それは一般的に支持承認されている歴史概念、換言すれば、統計学上の代表値に象徴されるような史観ということになりますから、ある歴史事象についての全体的概観としては適切であっても、その事象に絡む諸要因それぞれから眺めた個別の展望にはなっていないのです。のちになって重要な要素であったと判明することはあっても、その時点では軽視されたり無視されたりする事実も少なくはないでしょう。現在の日韓、日朝関係に見るような民族間・国家間の対立はそんな歴史観の相違に起因しているのです。

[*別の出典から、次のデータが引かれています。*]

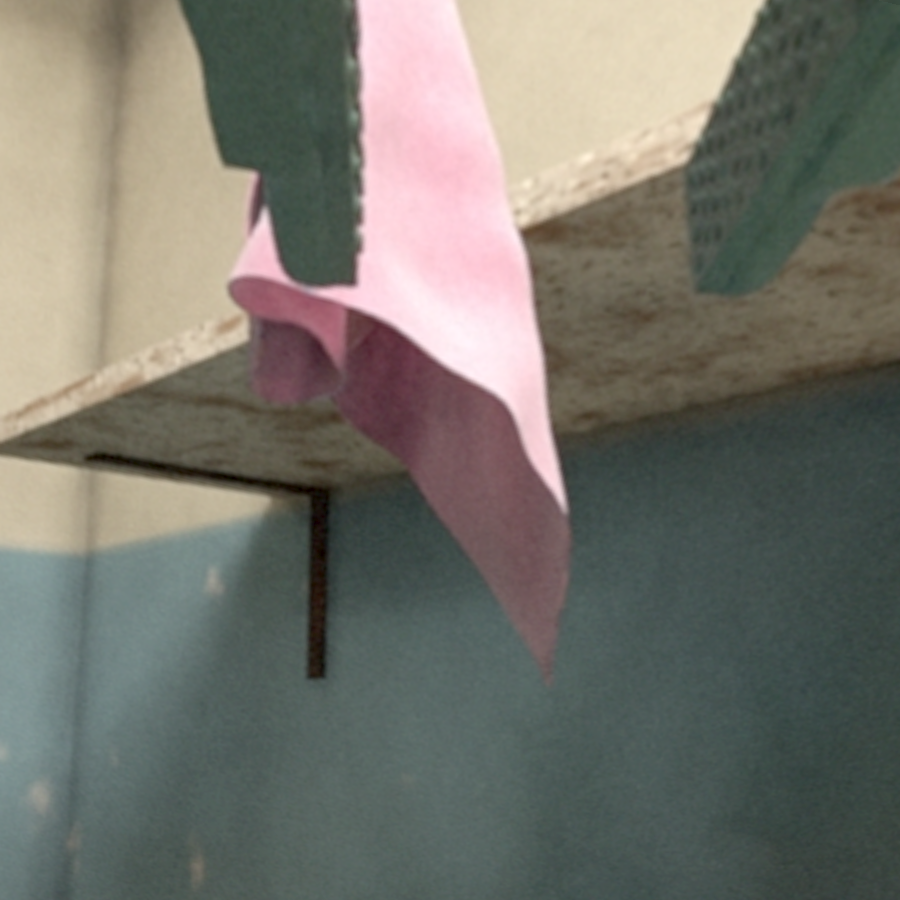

 残念なことですが、元々この種の問題には絶対的な解決法など存在しておりません。我われは自己存在の精神的基盤となる歴史観を様々なルートに基づく資料や情報を通じて身に付けていくわけですが、それらはけっして完璧なものではありません。自らのものとは大きく異なる史観などがあれば常にそれらを冷静に見つめ、そちらの視点に立てば自身の信じる史観がどのように映るのかを考えてみることも必要です。ある史観を絶対的に信奉する人は、盲信を避けるべく、自らがそのような確信を抱くようになった経緯や根拠を論理的に考察してみるべきでしょう。その過程を通して異なる展望が生まれることもあるからです。諸々の権威や所属集団に対する人間の依存性には本能的に根深いものがあり、戦前の皇国史観に見るように一度深く刷り込まれてしまうとそこから脱却するのは容易ではありません。時には孤高な史観や異質な史観に軸足を委ねつつ世界全体を眺めることも重要でしょう。黒白二色の要素より灰色の要素がずっと多いのがこの世の実相なのですから。